Machine-Learning-Ansätze basieren darauf, Aufgaben durchzuführen, ohne speziell dafür programmiert worden zu sein. Dies führt zu neuen Herausforderungen in der Governance und Validierung.

Die spezifischen Herausforderungen hat die Aufsicht bereits erkannt und erste aufsichtsrechtliche Erwartungen für die Nutzung und Governance formuliert. Mit dem „Artificial Intelligence Act“ vom 21. April 2021 hat die EU einen Entwurf vorgelegt, um Artificial Intelligence und Machine-Learning-Ansätze zu regulieren.

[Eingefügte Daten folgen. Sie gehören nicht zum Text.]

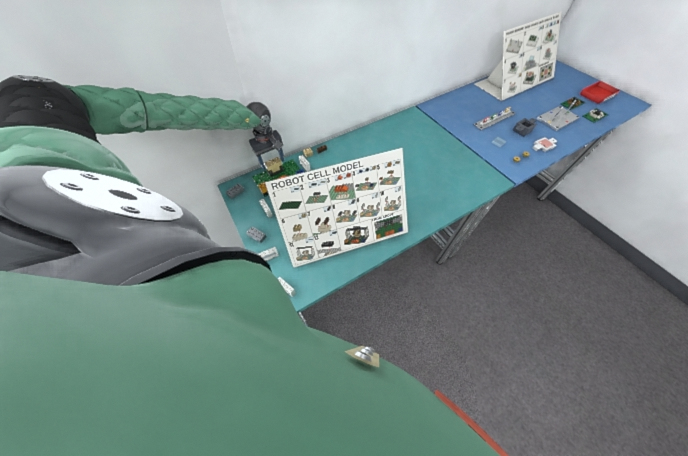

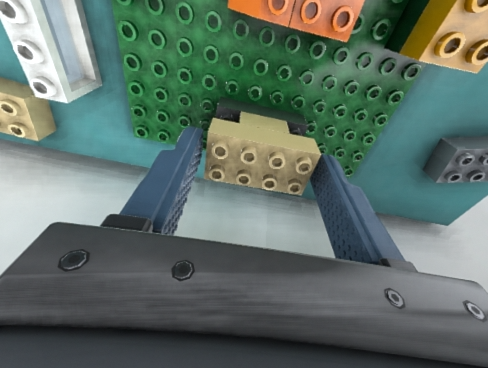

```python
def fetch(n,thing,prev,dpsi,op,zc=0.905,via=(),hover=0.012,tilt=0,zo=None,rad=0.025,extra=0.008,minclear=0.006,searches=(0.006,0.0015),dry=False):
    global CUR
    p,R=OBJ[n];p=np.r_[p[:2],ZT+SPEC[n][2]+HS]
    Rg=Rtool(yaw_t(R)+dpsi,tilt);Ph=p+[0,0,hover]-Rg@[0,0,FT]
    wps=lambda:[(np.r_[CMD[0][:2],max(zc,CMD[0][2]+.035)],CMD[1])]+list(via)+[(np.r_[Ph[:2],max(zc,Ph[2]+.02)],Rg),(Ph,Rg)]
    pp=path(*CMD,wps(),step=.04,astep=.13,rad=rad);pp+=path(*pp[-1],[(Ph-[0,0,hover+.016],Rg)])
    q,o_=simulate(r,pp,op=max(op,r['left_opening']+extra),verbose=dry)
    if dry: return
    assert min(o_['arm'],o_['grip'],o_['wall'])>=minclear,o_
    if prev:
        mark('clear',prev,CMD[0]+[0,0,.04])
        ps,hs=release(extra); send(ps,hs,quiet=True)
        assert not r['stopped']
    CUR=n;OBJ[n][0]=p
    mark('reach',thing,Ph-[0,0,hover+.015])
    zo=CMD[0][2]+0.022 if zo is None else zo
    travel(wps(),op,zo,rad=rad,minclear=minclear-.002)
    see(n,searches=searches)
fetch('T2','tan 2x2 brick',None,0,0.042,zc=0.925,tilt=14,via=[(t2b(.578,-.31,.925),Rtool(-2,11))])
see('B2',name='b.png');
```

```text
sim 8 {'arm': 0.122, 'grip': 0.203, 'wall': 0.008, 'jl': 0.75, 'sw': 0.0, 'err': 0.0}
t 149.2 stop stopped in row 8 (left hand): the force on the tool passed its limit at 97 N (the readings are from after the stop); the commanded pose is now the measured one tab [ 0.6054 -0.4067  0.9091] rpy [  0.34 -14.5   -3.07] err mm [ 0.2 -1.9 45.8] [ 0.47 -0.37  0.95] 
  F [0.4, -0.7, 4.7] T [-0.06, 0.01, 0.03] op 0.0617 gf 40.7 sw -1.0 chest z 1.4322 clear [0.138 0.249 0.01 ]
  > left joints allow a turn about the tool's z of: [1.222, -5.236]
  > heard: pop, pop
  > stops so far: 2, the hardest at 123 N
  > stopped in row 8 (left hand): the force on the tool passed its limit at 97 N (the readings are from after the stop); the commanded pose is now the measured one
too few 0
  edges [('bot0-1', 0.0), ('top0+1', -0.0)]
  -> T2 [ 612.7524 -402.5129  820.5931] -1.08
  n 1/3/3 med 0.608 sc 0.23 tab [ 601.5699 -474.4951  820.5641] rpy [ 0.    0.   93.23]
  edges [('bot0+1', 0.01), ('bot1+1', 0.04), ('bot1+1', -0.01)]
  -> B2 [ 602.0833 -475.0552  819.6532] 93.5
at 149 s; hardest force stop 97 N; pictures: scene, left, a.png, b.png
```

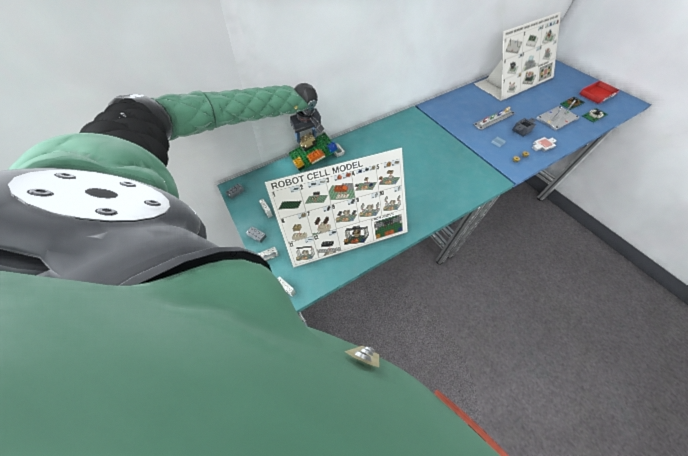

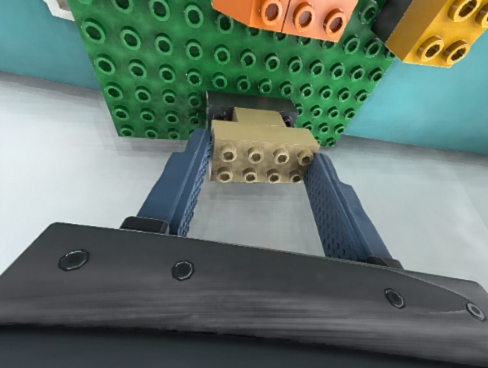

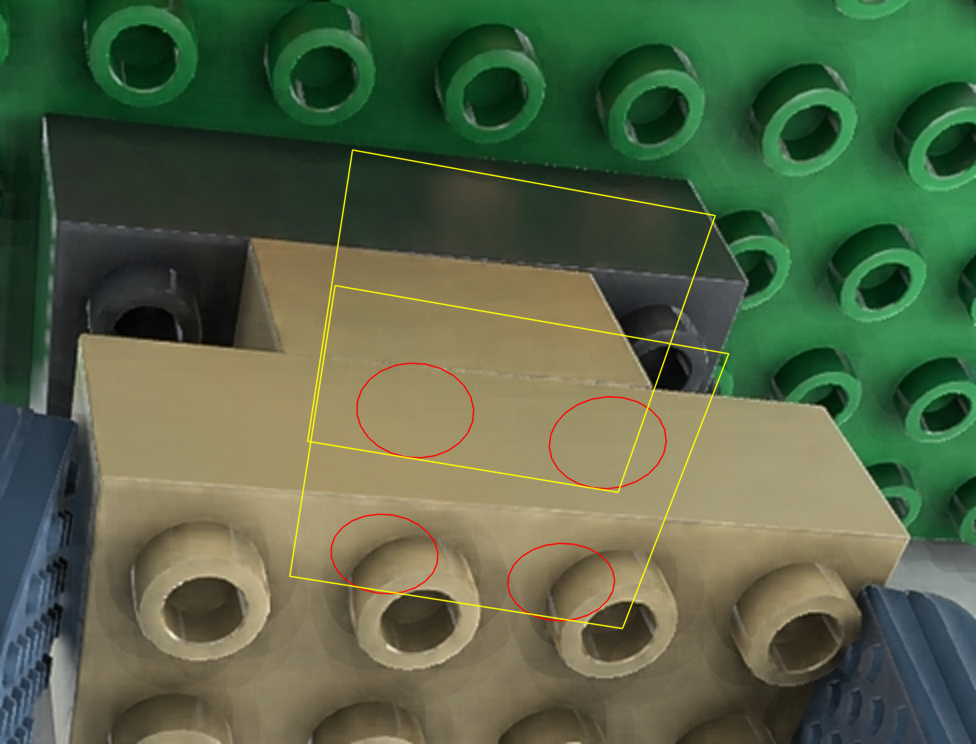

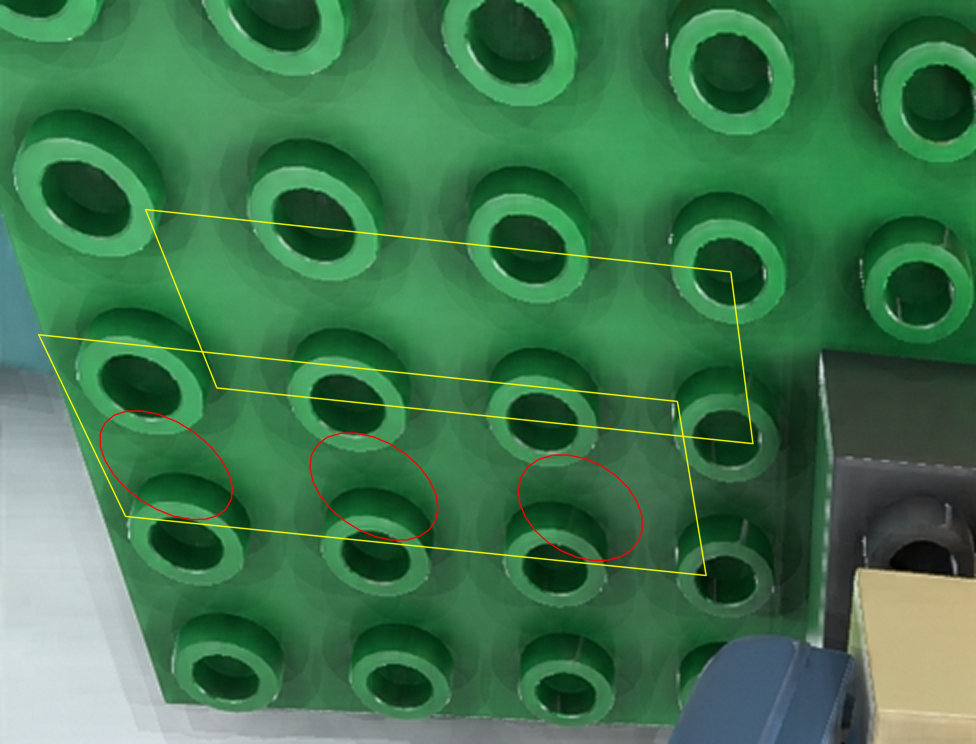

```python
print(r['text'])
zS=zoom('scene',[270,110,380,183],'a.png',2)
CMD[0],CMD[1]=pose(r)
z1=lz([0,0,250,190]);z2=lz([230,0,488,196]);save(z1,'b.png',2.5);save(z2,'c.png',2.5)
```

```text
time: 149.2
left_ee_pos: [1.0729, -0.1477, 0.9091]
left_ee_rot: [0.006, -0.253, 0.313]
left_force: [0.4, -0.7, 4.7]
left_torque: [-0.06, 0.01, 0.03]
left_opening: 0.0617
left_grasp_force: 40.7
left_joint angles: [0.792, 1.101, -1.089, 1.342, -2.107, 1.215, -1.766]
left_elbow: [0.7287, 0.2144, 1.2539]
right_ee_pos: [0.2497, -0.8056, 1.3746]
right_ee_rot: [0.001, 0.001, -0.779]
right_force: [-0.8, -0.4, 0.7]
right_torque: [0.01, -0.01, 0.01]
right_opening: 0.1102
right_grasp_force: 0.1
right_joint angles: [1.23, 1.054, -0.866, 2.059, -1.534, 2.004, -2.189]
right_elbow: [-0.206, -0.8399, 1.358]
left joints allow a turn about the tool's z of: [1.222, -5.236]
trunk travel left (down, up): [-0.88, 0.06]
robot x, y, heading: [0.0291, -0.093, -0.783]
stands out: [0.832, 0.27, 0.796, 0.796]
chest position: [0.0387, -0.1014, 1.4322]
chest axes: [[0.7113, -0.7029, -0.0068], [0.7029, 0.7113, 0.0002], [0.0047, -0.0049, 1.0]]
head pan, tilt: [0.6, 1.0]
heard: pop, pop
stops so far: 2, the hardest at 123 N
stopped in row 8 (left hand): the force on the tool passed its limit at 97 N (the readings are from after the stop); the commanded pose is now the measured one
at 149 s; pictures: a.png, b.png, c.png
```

Der Blick in die Black-Box

Ein prominentes Beispiel für die Herausforderung in der Anwendung von Machine-Learning-Algorithmen ist das sogenannte Black-Box-Dilemma. Dieses bezeichnet die Eigenschaft, dass Ergebnisse von Machine-Learning-Algorithmen, bedingt durch ihre Funktionsweise, nur schwer zu interpretieren und zu erklären sind.

Die Eigenschaft der Transparenz und Erklärbarkeit ist aber besonders bei Anwendungen im Risikomanagement sowohl im Rahmen der Entwicklung, des Betriebs und der Validierung ein zentraler Punkt.

Die Erklärbarkeit der Ergebnisse ist wichtig, um zu verstehen, ob der Machine-Learning-Algorithmus korrekt funktioniert und ob die Anforderungen des Risikomanagements erfüllt werden. So möchte man zum Beispiel im Rahmen der Prepayment-Modellierung verstehen, warum bei Neukunden das Prepayment-Risiko als hoch eingestuft wurde, warum sich das Risiko im Laufe der Zeit geändert hat oder welche Eigenschaften der Kreditnehmer das Prepayment-Risiko hauptsächlich definieren.

Erklärbarkeit ist weiterhin auch ein wichtiges Element bei der Validierung des Modells. Es unterstützt zum Beispiel die Einwertung, ob das Modell robust und stabil ist, ob es Minderheiten diskriminiert und ob die Ergebnisse insgesamt angemessen sind.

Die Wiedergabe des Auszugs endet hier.